Takotsubo cardiomyopathy in a Caucasian Italian woman: Case report
© Lisi et al; licensee BioMed Central Ltd. 2007
Received: 24 March 2007
Accepted: 06 April 2007
Published: 06 April 2007
Takotsubo cardiomyopathy is an acute cardiac syndrome characterized by transient LV regional wall motion abnormalities (with peculiar apical ballooning appearance), chest pain or dyspnea, ST-segment elevation and minor elevations of cardiac enzyme levels
A 68-year-old woman was admitted to the Emergency Department because of sudden onset chest pain occurred while transferring her daughter, who had earlier suffered a major seizure, to the hospital. The EKG showed sinus tachycardia with ST-segment elevation in leads V2–V3 and ST-segment depression in leads V5–V6, she was, thus, referred for emergency coronary angiography. A pre-procedural transthoracic echocardiogram revealed regional systolic dysfunction of the LV walls with hypokinesis of the mid-apical segments and hyperkinesis of the basal segments. Coronary angiography showed patent epicardial coronary arteries; LV angiography demonstrated the characteristic morphology of apical ballooning with hyperkinesis of the basal segments and hypokinesis of the mid-apical segments. The post-procedural course was uneventful; on day 5 after admission the echocardiogram revealed full recovery of apical and mid-ventricular regional wall-motion abnormalities.
Takotsubo cardiomyopathy is a relatively rare, unique entity that has only recently been widely appreciated.

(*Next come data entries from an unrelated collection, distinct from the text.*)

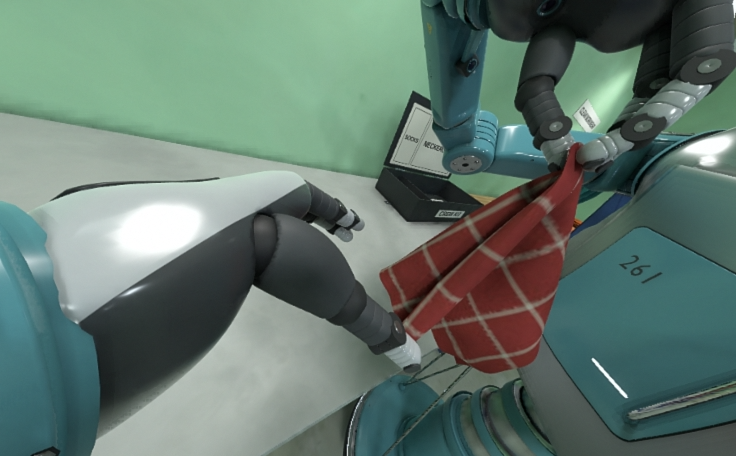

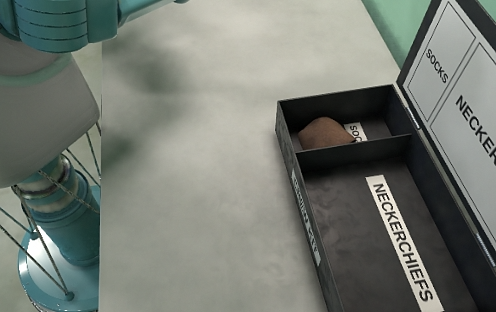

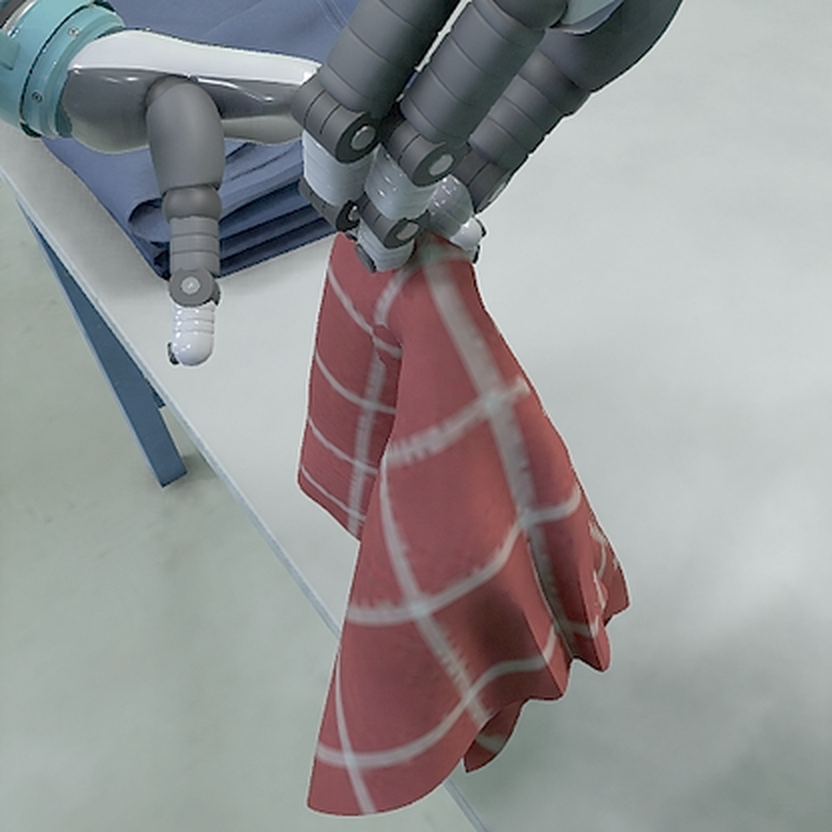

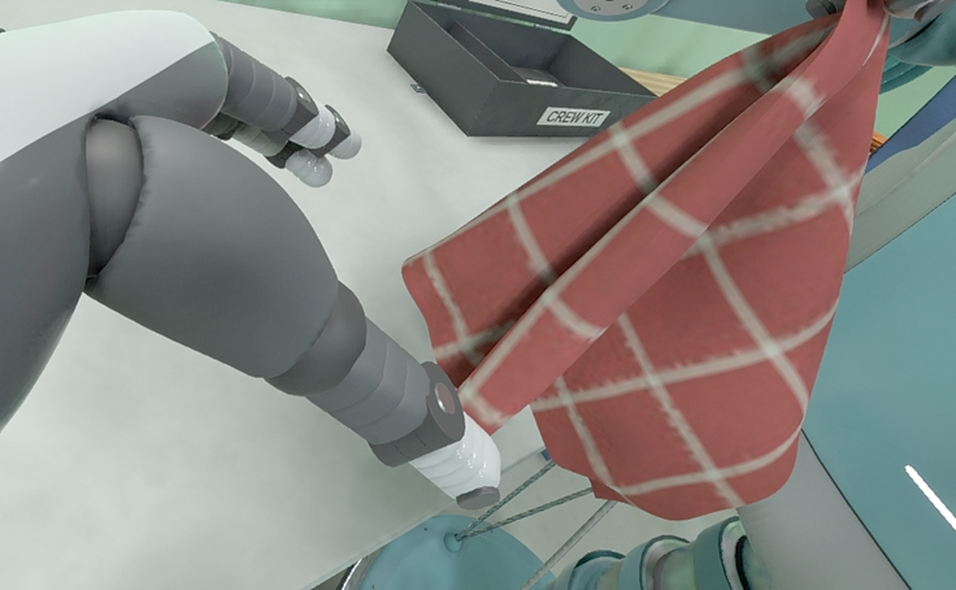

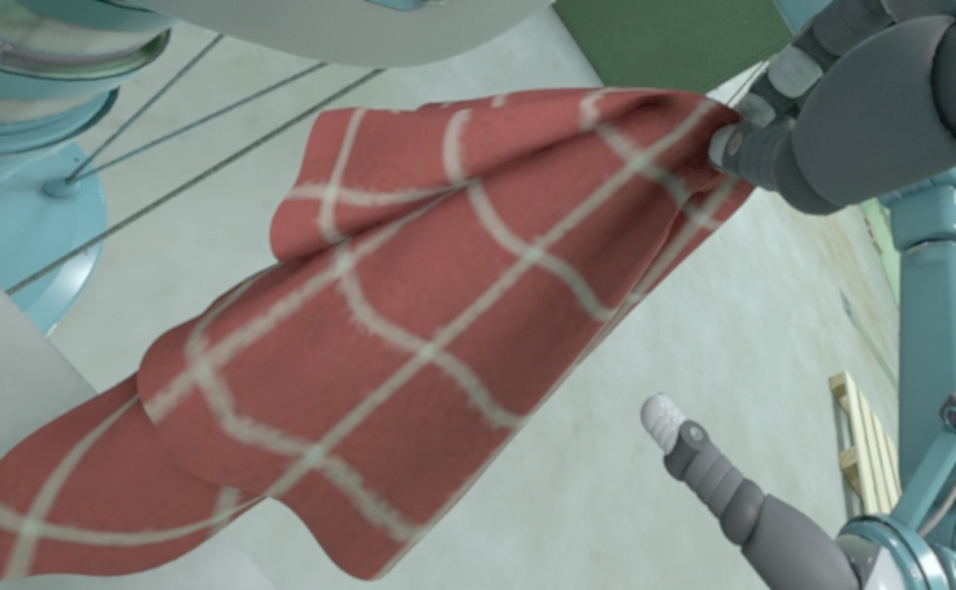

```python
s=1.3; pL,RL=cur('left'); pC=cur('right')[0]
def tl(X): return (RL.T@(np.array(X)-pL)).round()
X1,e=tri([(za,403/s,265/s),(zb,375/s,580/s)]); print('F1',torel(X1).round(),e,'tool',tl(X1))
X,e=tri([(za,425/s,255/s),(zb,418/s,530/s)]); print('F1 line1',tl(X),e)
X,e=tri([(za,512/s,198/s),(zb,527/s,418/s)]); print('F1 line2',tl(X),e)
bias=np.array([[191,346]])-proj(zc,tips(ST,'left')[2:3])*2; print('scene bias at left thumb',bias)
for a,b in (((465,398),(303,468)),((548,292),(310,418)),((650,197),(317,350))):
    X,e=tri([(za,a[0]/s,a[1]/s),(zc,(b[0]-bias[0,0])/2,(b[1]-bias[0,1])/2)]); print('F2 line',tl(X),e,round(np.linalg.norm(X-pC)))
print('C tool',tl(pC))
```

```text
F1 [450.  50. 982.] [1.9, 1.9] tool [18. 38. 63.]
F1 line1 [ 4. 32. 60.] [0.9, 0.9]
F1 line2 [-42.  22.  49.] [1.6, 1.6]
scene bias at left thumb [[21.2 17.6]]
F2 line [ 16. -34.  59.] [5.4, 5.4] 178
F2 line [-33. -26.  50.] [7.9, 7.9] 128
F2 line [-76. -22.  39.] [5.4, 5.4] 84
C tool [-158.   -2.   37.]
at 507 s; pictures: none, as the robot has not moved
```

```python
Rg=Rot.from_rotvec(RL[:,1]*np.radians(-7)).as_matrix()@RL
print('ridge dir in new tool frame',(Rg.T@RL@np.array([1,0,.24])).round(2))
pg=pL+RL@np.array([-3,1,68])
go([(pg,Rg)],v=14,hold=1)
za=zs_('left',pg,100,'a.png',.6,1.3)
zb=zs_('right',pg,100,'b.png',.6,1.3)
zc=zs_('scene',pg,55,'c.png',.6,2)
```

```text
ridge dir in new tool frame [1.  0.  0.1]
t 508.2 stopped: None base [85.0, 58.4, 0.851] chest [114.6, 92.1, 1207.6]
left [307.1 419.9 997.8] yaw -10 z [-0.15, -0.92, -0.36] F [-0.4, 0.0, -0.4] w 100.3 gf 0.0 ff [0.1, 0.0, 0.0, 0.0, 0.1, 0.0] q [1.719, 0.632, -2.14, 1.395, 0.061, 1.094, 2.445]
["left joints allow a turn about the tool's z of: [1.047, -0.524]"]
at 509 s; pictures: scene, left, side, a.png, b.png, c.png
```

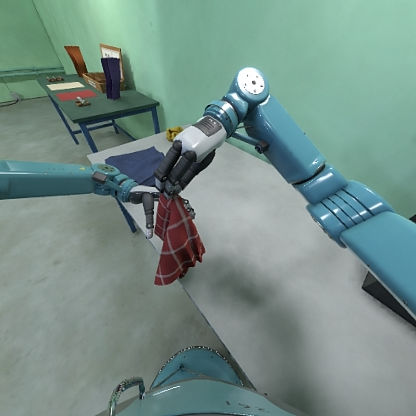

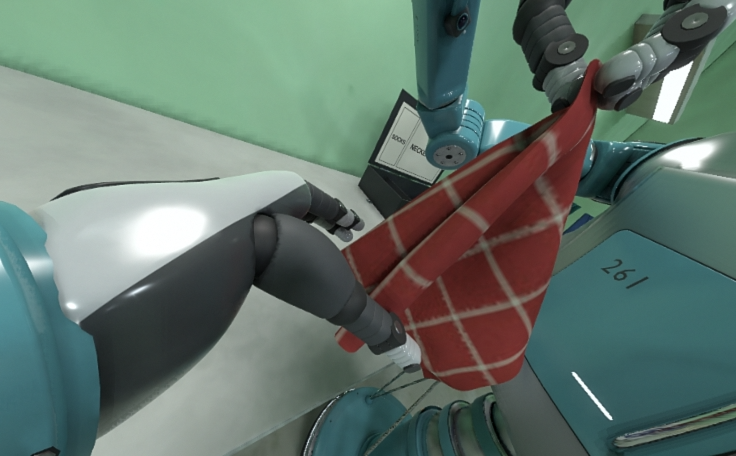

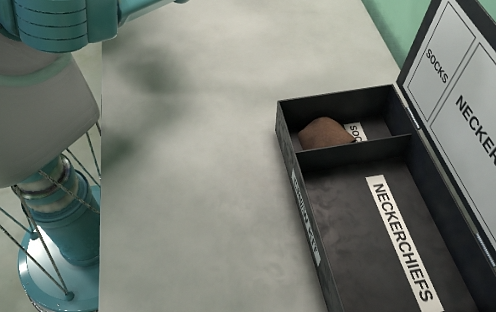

Acute stress has been indicated as a common trigger for the transient LV apical ballooning syndrome, especially in postmenopausal women. The present report is a typical example of stress-induced takotsubo cardiomyopathy in a Caucasian Italian postmenopausal woman.
Takotsubo cardiomyopathy, also known as transient left ventricular (LV) apical ballooning syndrome, is an acute cardiac syndrome characterized by transient LV regional wall motion abnormalities, chest pain or dyspnea, ST-segment elevation and minor elevations of cardiac enzyme levels . The typical feature of the syndrome is a transient regional systolic dysfunction involving the LV apex and mid-ventricle with concomitant hyperkinesis of the basal LV segments . The syndrome has been first described in the Japanese population  and subsequently in the Caucasian population in both Europe  and U.S. , and was named takotsubo after a round bottomed narrow-necked Japanese fishing pot used for trapping octopus.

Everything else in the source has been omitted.